Earlier this year, the entire California State system — the largest in the country, with half a million students across 23 campuses — added caste to its non-discrimination policy. Cal State followed first Brandeis University in 2019, then University of California in Davis, Colby College and the graduate students' union at Harvard. Advocates predict more colleges will soon adopt similar policies.

Only China sends more international students to American colleges than India, nearly 168,000. Another 11,000 come from Nepal, the world's other Hindu-majority country.

Pariyar was one of the students who lobbied for the discrimination policy change at Cal State.

"I could use the dominant caste surname” to conceal his identity, Pariyar explained. “But this is not the solution. I need to speak up. I need to educate people about this caste discrimination."

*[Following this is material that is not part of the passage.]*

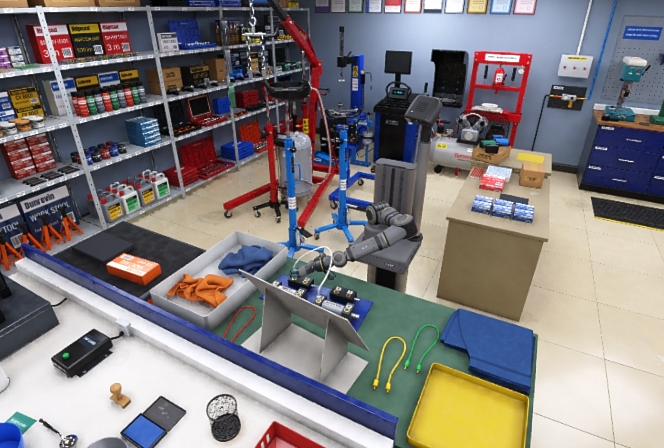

Caste — the traditional religious and social hierarchy of Hindus — arrived on campus with professors and students from India. In India, Nepal and other countries in South Asia, those born into low castes, or who are considered "untouchables" or outcastes, face a lifetime of discrimination. Their caste status dictates which jobs they can hold, who they can marry and often the schools they can attend.

On another Cal State campus, Manpreet K. said she had experiences similar to Prem Pariyar's. When she was studying psychology in Sacramento, Manpreet said she was shunned by other Indians because of her low caste.

“I do have light-skin privilege, and people just assume that I am dominant caste, which probably has worked in my favor,” she said. “I don't get discriminated against as much, but people catch on really quick.”

Skin color does not determine someone's caste; their parentage does. But darker-skinned Indians tend to belong to lower castes, although there are exceptions like Manpreet.

Manpreet asked GBH News not to use her full name because she has been threatened in the past. On campus, she said she also used a fake name to hide her caste. But when her classmates learned she worshipped with Dalits or “untouchables,” they shut her out.

“Eventually, I wasn't really part of their group,” she said. “I wasn't invited to study sessions or lunches or hangouts and I felt very isolated.”

Now out in the working world, she says she's faced caste discrimination on the job and she says banning caste bias on campus is just a beginning. "This isn't really getting at the root of how do we actually abolish caste and create an environment that is safe and also supportive of Dalit students," she said.

India's constitution bans discrimination based on caste, yet the millennia-old practice persists. But some Indian Americans say such discrimination is rare in this country.

“I know, as a second-generation Hindu-American, that I was not aware of my caste until my ninth grade teacher in world history asked me about it,” said Suhag Shukla, executive director of the Hindu American Foundation.

"This isn't really getting at the root of how do we actually abolish caste and create an environment that is safe and also supportive of Dalit students."
Manpreet K., former student at California State University, Sacramento

Shukla would not self-identify her caste, telling GBH News the question was "deeply offensive." She opposes what colleges are doing.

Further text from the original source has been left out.